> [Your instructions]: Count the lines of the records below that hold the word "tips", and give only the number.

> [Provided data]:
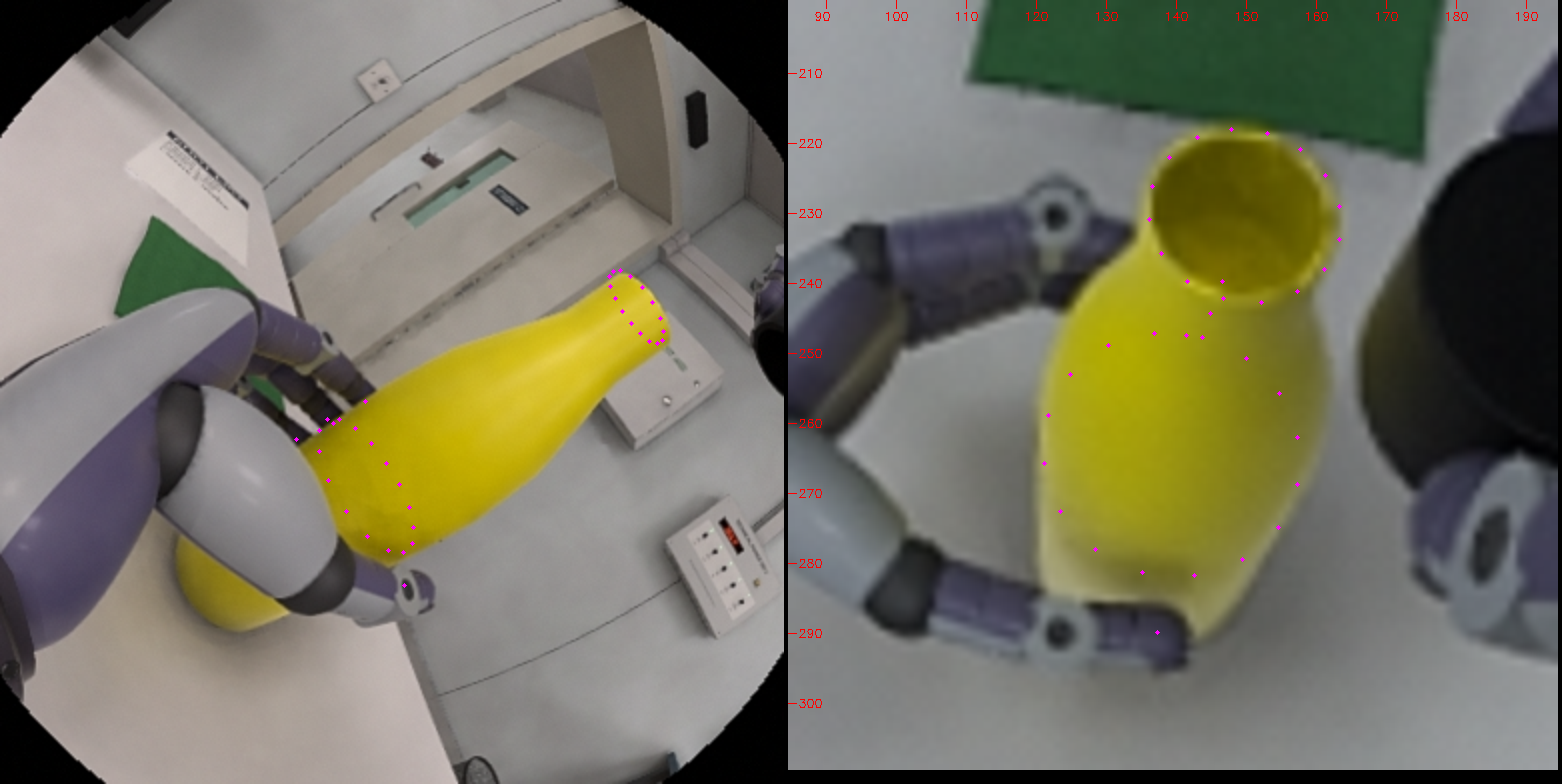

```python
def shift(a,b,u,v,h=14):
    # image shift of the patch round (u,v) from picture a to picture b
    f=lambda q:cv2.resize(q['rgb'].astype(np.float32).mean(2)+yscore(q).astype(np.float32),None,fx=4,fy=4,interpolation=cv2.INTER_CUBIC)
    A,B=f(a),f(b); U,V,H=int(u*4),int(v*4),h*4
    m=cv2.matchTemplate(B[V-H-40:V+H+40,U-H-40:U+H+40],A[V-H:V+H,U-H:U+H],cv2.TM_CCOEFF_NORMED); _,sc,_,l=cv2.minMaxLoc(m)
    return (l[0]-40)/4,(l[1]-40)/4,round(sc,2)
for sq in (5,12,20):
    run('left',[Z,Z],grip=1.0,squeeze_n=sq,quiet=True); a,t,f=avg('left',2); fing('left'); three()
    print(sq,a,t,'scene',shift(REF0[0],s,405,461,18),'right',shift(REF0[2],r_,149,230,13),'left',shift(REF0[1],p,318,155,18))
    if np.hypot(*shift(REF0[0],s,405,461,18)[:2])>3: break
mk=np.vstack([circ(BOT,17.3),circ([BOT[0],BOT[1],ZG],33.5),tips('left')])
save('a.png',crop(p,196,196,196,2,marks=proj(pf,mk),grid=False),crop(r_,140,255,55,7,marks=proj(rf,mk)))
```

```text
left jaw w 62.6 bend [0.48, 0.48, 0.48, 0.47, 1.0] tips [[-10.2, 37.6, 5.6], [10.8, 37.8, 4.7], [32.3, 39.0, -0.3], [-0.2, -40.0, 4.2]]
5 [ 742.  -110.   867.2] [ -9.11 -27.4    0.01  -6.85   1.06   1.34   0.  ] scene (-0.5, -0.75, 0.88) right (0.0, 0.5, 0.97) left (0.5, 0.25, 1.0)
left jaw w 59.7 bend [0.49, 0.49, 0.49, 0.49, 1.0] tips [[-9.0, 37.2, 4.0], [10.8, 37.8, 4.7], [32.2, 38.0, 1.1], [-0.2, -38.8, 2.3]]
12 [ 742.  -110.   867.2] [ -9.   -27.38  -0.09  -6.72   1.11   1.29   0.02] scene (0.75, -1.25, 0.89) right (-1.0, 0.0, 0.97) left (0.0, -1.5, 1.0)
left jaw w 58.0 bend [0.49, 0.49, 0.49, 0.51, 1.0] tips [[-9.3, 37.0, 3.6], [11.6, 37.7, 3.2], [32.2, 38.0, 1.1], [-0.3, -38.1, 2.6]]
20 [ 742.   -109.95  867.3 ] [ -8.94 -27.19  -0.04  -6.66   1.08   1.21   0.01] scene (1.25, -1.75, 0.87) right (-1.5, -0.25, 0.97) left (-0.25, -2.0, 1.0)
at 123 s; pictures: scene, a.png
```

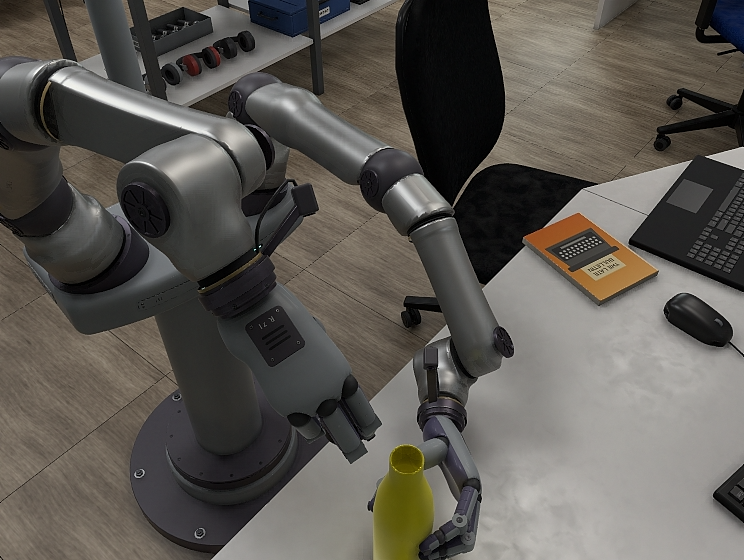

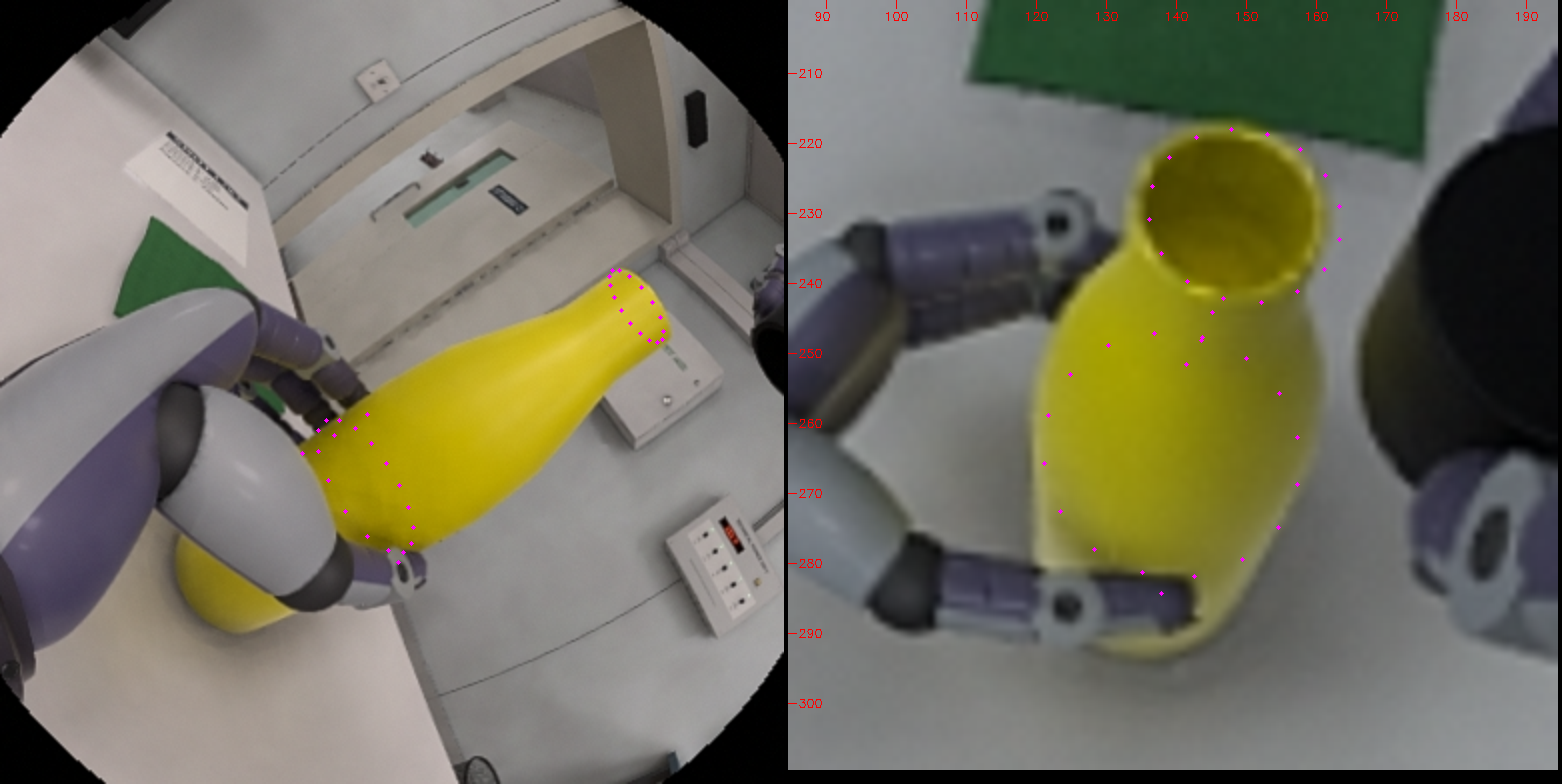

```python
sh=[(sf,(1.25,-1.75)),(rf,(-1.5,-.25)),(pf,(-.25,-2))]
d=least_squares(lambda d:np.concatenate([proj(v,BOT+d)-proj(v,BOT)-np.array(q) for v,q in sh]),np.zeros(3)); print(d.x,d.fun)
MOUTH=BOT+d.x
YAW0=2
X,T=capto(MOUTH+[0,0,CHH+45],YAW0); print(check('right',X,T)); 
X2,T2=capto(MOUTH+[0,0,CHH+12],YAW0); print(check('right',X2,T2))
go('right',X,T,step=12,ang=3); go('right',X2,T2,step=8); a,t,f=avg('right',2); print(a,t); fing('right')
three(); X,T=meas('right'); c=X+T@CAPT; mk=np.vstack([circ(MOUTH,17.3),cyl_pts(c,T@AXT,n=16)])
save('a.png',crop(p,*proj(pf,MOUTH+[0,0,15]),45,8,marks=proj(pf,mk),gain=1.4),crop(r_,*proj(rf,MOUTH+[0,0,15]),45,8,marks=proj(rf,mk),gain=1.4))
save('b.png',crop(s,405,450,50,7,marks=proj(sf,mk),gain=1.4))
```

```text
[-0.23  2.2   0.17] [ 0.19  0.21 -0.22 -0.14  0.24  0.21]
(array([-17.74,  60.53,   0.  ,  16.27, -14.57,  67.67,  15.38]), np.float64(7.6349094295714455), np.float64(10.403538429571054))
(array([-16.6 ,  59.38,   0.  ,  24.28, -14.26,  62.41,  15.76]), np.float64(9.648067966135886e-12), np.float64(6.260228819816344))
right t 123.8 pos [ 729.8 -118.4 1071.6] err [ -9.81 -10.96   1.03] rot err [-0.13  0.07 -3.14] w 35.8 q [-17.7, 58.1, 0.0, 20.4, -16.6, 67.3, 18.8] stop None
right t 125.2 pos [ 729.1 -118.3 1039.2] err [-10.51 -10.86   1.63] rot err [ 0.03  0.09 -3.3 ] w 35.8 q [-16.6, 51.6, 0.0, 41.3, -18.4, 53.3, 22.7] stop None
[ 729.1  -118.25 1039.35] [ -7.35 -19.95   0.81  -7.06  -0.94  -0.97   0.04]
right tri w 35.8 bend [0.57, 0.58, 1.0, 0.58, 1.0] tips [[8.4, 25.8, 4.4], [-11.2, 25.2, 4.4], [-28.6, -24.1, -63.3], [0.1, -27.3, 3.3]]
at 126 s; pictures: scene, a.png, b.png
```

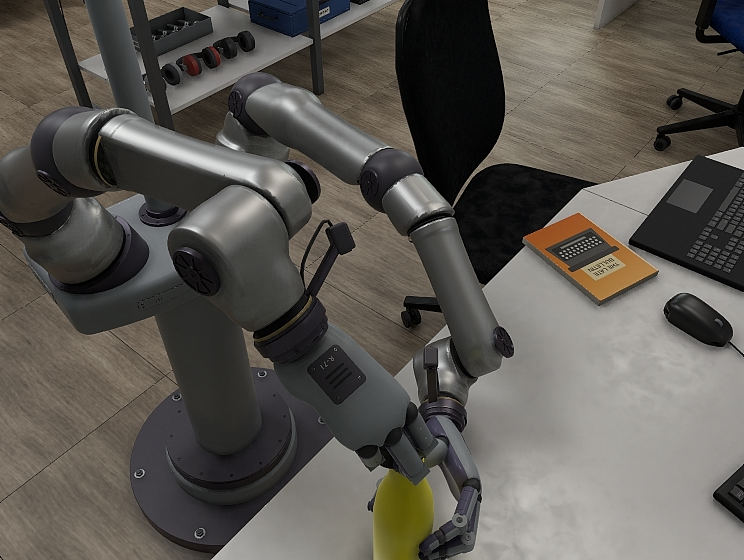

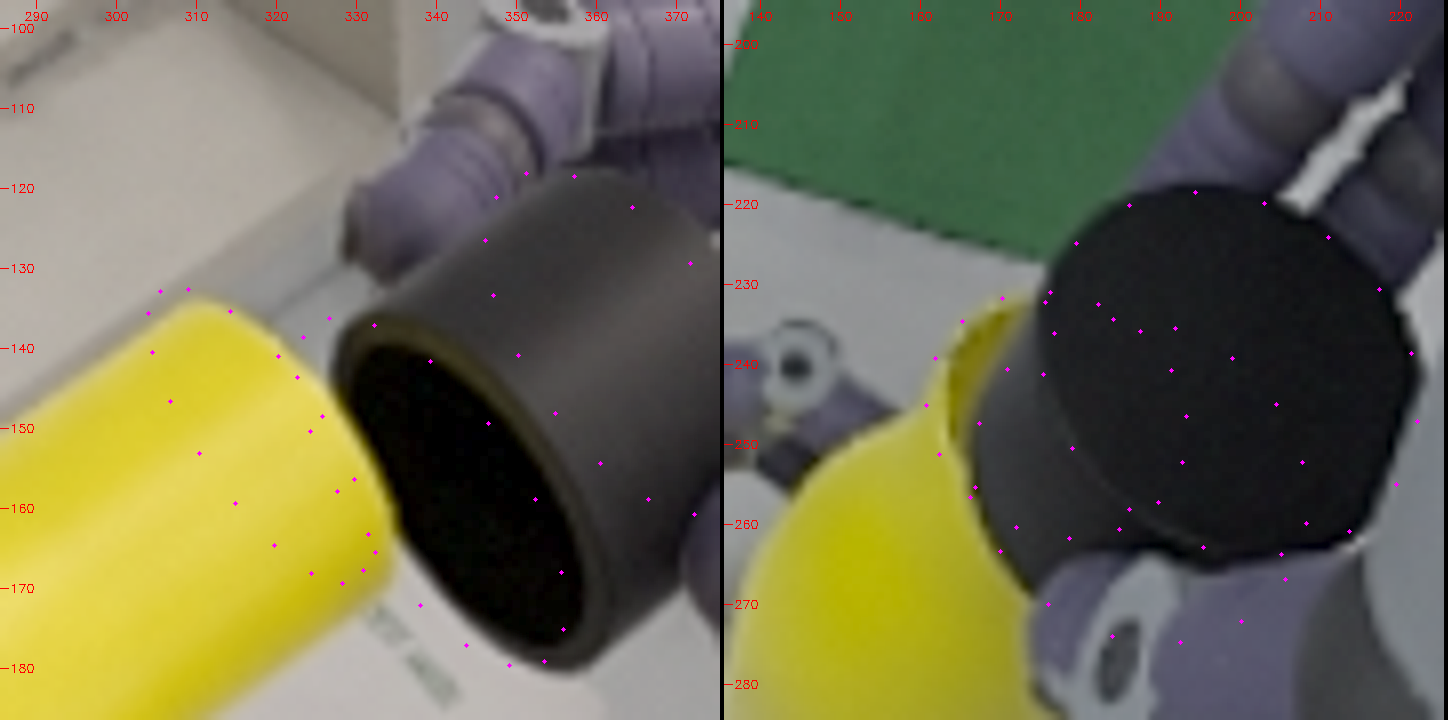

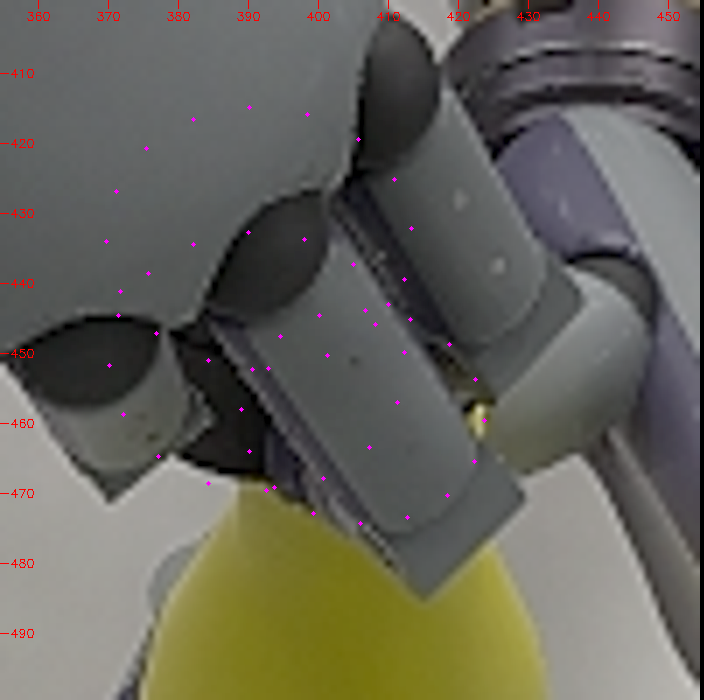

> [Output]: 5